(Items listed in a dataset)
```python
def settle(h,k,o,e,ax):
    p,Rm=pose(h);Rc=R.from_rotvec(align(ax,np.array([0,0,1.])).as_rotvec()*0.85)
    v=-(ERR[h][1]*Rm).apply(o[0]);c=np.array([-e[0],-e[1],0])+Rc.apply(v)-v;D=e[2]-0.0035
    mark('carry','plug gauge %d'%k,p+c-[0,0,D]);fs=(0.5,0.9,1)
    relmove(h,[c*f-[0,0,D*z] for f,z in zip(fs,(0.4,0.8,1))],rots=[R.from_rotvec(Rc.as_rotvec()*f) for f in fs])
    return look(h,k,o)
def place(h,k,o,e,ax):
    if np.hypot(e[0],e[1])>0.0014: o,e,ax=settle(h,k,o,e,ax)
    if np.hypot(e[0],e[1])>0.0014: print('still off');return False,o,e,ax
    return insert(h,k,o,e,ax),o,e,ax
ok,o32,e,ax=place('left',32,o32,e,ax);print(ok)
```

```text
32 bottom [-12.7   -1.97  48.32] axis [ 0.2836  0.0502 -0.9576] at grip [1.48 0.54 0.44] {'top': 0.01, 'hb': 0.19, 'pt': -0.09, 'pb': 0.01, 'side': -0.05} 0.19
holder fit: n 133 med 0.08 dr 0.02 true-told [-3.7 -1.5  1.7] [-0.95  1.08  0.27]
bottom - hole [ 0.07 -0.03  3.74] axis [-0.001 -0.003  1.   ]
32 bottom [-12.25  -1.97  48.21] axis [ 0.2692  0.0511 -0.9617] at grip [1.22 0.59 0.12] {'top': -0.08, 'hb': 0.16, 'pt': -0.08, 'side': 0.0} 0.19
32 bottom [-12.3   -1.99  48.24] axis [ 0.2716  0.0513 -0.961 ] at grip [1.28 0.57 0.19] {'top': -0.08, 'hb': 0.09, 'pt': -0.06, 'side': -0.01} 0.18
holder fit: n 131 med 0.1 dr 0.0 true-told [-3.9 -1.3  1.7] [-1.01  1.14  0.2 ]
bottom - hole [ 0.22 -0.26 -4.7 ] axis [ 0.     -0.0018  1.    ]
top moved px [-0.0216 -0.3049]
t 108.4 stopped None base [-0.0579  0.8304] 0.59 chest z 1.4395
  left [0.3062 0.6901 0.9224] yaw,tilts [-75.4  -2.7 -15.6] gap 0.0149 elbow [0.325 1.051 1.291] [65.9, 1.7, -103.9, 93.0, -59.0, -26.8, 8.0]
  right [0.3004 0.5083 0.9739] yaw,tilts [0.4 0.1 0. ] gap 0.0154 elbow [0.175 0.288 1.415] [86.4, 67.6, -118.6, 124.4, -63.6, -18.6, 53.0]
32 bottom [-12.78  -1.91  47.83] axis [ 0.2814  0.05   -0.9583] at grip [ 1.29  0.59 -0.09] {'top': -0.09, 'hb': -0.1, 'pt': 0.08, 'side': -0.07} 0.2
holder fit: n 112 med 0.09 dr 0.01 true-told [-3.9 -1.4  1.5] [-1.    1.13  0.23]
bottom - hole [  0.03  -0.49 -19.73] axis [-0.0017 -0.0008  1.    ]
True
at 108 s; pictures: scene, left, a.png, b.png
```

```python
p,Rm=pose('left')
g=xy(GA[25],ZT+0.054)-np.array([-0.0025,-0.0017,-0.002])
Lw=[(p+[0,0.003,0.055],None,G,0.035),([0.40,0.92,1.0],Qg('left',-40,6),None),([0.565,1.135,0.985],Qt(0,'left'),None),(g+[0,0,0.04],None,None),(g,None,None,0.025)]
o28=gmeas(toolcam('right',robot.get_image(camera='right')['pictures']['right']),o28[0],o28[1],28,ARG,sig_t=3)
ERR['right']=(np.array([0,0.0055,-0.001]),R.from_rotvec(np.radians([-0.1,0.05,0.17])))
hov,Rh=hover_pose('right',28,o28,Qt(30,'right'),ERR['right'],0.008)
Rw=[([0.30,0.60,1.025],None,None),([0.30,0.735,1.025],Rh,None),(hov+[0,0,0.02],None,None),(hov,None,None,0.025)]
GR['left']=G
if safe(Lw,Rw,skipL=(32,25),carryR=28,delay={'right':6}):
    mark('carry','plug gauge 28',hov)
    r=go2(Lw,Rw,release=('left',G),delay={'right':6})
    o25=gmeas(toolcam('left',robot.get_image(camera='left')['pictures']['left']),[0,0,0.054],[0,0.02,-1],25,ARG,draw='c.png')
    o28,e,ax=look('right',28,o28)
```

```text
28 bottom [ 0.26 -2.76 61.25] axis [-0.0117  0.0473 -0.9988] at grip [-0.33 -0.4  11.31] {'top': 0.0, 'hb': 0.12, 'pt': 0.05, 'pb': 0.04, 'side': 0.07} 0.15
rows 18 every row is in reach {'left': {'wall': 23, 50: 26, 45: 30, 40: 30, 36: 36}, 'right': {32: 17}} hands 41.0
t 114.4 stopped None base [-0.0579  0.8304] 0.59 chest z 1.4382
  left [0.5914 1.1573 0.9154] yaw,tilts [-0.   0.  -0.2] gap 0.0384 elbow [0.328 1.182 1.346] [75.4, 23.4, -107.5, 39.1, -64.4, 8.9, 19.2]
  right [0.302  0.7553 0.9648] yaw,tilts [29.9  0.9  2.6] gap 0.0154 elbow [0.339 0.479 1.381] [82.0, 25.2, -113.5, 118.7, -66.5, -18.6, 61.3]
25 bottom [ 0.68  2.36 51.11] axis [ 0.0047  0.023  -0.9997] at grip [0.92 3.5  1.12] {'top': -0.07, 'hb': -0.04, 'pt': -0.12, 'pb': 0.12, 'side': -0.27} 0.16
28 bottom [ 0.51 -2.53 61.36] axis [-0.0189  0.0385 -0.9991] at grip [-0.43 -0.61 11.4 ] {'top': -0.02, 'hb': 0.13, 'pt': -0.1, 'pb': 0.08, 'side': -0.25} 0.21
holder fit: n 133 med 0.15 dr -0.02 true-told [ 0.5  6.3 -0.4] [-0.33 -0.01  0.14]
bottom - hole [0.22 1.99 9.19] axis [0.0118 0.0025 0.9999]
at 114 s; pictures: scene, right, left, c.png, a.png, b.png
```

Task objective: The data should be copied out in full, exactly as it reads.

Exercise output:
```python
def settle(h,k,o,e,ax):
    p,Rm=pose(h);Rc=R.from_rotvec(align(ax,np.array([0,0,1.])).as_rotvec()*0.85)
    v=-(ERR[h][1]*Rm).apply(o[0]);c=np.array([-e[0],-e[1],0])+Rc.apply(v)-v;D=e[2]-0.0035
    mark('carry','plug gauge %d'%k,p+c-[0,0,D]);fs=(0.5,0.9,1)
    relmove(h,[c*f-[0,0,D*z] for f,z in zip(fs,(0.4,0.8,1))],rots=[R.from_rotvec(Rc.as_rotvec()*f) for f in fs])
    return look(h,k,o)
def place(h,k,o,e,ax):
    if np.hypot(e[0],e[1])>0.0014: o,e,ax=settle(h,k,o,e,ax)
    if np.hypot(e[0],e[1])>0.0014: print('still off');return False,o,e,ax
    return insert(h,k,o,e,ax),o,e,ax
ok,o32,e,ax=place('left',32,o32,e,ax);print(ok)
```

```text
32 bottom [-12.7   -1.97  48.32] axis [ 0.2836  0.0502 -0.9576] at grip [1.48 0.54 0.44] {'top': 0.01, 'hb': 0.19, 'pt': -0.09, 'pb': 0.01, 'side': -0.05} 0.19
holder fit: n 133 med 0.08 dr 0.02 true-told [-3.7 -1.5  1.7] [-0.95  1.08  0.27]
bottom - hole [ 0.07 -0.03  3.74] axis [-0.001 -0.003  1.   ]
32 bottom [-12.25  -1.97  48.21] axis [ 0.2692  0.0511 -0.9617] at grip [1.22 0.59 0.12] {'top': -0.08, 'hb': 0.16, 'pt': -0.08, 'side': 0.0} 0.19
32 bottom [-12.3   -1.99  48.24] axis [ 0.2716  0.0513 -0.961 ] at grip [1.28 0.57 0.19] {'top': -0.08, 'hb': 0.09, 'pt': -0.06, 'side': -0.01} 0.18
holder fit: n 131 med 0.1 dr 0.0 true-told [-3.9 -1.3  1.7] [-1.01  1.14  0.2 ]
bottom - hole [ 0.22 -0.26 -4.7 ] axis [ 0.     -0.0018  1.    ]
top moved px [-0.0216 -0.3049]
t 108.4 stopped None base [-0.0579  0.8304] 0.59 chest z 1.4395
  left [0.3062 0.6901 0.9224] yaw,tilts [-75.4  -2.7 -15.6] gap 0.0149 elbow [0.325 1.051 1.291] [65.9, 1.7, -103.9, 93.0, -59.0, -26.8, 8.0]
  right [0.3004 0.5083 0.9739] yaw,tilts [0.4 0.1 0. ] gap 0.0154 elbow [0.175 0.288 1.415] [86.4, 67.6, -118.6, 124.4, -63.6, -18.6, 53.0]
32 bottom [-12.78  -1.91  47.83] axis [ 0.2814  0.05   -0.9583] at grip [ 1.29  0.59 -0.09] {'top': -0.09, 'hb': -0.1, 'pt': 0.08, 'side': -0.07} 0.2
holder fit: n 112 med 0.09 dr 0.01 true-told [-3.9 -1.4  1.5] [-1.    1.13  0.23]
bottom - hole [  0.03  -0.49 -19.73] axis [-0.0017 -0.0008  1.    ]
True
at 108 s; pictures: scene, left, a.png, b.png
```

```python
p,Rm=pose('left')
g=xy(GA[25],ZT+0.054)-np.array([-0.0025,-0.0017,-0.002])
Lw=[(p+[0,0.003,0.055],None,G,0.035),([0.40,0.92,1.0],Qg('left',-40,6),None),([0.565,1.135,0.985],Qt(0,'left'),None),(g+[0,0,0.04],None,None),(g,None,None,0.025)]
o28=gmeas(toolcam('right',robot.get_image(camera='right')['pictures']['right']),o28[0],o28[1],28,ARG,sig_t=3)
ERR['right']=(np.array([0,0.0055,-0.001]),R.from_rotvec(np.radians([-0.1,0.05,0.17])))
hov,Rh=hover_pose('right',28,o28,Qt(30,'right'),ERR['right'],0.008)
Rw=[([0.30,0.60,1.025],None,None),([0.30,0.735,1.025],Rh,None),(hov+[0,0,0.02],None,None),(hov,None,None,0.025)]
GR['left']=G
if safe(Lw,Rw,skipL=(32,25),carryR=28,delay={'right':6}):
    mark('carry','plug gauge 28',hov)
    r=go2(Lw,Rw,release=('left',G),delay={'right':6})
    o25=gmeas(toolcam('left',robot.get_image(camera='left')['pictures']['left']),[0,0,0.054],[0,0.02,-1],25,ARG,draw='c.png')
    o28,e,ax=look('right',28,o28)
```

```text
28 bottom [ 0.26 -2.76 61.25] axis [-0.0117  0.0473 -0.9988] at grip [-0.33 -0.4  11.31] {'top': 0.0, 'hb': 0.12, 'pt': 0.05, 'pb': 0.04, 'side': 0.07} 0.15
rows 18 every row is in reach {'left': {'wall': 23, 50: 26, 45: 30, 40: 30, 36: 36}, 'right': {32: 17}} hands 41.0
t 114.4 stopped None base [-0.0579  0.8304] 0.59 chest z 1.4382
  left [0.5914 1.1573 0.9154] yaw,tilts [-0.   0.  -0.2] gap 0.0384 elbow [0.328 1.182 1.346] [75.4, 23.4, -107.5, 39.1, -64.4, 8.9, 19.2]
  right [0.302  0.7553 0.9648] yaw,tilts [29.9  0.9  2.6] gap 0.0154 elbow [0.339 0.479 1.381] [82.0, 25.2, -113.5, 118.7, -66.5, -18.6, 61.3]
25 bottom [ 0.68  2.36 51.11] axis [ 0.0047  0.023  -0.9997] at grip [0.92 3.5  1.12] {'top': -0.07, 'hb': -0.04, 'pt': -0.12, 'pb': 0.12, 'side': -0.27} 0.16
28 bottom [ 0.51 -2.53 61.36] axis [-0.0189  0.0385 -0.9991] at grip [-0.43 -0.61 11.4 ] {'top': -0.02, 'hb': 0.13, 'pt': -0.1, 'pb': 0.08, 'side': -0.25} 0.21
holder fit: n 133 med 0.15 dr -0.02 true-told [ 0.5  6.3 -0.4] [-0.33 -0.01  0.14]
bottom - hole [0.22 1.99 9.19] axis [0.0118 0.0025 0.9999]
at 114 s; pictures: scene, right, left, c.png, a.png, b.png
```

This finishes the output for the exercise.